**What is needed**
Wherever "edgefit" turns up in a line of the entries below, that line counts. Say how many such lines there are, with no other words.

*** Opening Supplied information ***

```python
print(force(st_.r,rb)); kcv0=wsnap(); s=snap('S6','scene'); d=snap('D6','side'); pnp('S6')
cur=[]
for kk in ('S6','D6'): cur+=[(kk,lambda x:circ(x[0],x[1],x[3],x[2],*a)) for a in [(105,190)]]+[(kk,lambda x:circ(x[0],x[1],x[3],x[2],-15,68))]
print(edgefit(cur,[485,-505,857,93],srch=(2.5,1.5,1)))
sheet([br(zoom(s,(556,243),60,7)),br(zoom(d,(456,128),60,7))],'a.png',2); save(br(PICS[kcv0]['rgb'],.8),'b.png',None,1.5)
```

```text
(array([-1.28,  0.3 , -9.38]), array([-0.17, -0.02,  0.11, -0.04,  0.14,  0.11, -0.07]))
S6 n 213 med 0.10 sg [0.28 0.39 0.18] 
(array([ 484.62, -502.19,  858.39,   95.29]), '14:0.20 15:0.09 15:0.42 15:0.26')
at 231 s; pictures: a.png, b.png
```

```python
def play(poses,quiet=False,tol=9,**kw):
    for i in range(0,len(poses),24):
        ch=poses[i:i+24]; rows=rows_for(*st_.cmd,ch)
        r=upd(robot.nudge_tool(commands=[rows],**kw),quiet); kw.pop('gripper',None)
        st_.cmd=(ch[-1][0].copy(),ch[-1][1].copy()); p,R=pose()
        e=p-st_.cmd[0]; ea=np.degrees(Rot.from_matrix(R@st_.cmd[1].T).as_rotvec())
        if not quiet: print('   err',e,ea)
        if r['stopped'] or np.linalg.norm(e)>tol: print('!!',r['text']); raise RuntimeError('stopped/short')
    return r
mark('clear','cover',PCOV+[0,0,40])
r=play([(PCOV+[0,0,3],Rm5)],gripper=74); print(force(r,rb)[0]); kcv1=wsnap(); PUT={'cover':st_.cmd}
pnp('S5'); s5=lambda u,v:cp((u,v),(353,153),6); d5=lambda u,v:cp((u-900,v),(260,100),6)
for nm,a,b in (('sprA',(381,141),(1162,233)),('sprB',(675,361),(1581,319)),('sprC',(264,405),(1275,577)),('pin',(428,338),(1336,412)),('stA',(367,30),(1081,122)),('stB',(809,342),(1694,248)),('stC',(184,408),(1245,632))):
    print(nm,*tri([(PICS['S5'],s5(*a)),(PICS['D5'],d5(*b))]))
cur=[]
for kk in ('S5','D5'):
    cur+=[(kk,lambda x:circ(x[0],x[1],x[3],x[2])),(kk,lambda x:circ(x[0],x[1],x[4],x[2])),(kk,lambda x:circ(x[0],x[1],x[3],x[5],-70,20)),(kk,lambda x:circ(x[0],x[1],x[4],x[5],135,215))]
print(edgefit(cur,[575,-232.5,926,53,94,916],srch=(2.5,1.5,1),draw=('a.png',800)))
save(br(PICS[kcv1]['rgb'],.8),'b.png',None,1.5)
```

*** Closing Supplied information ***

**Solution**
2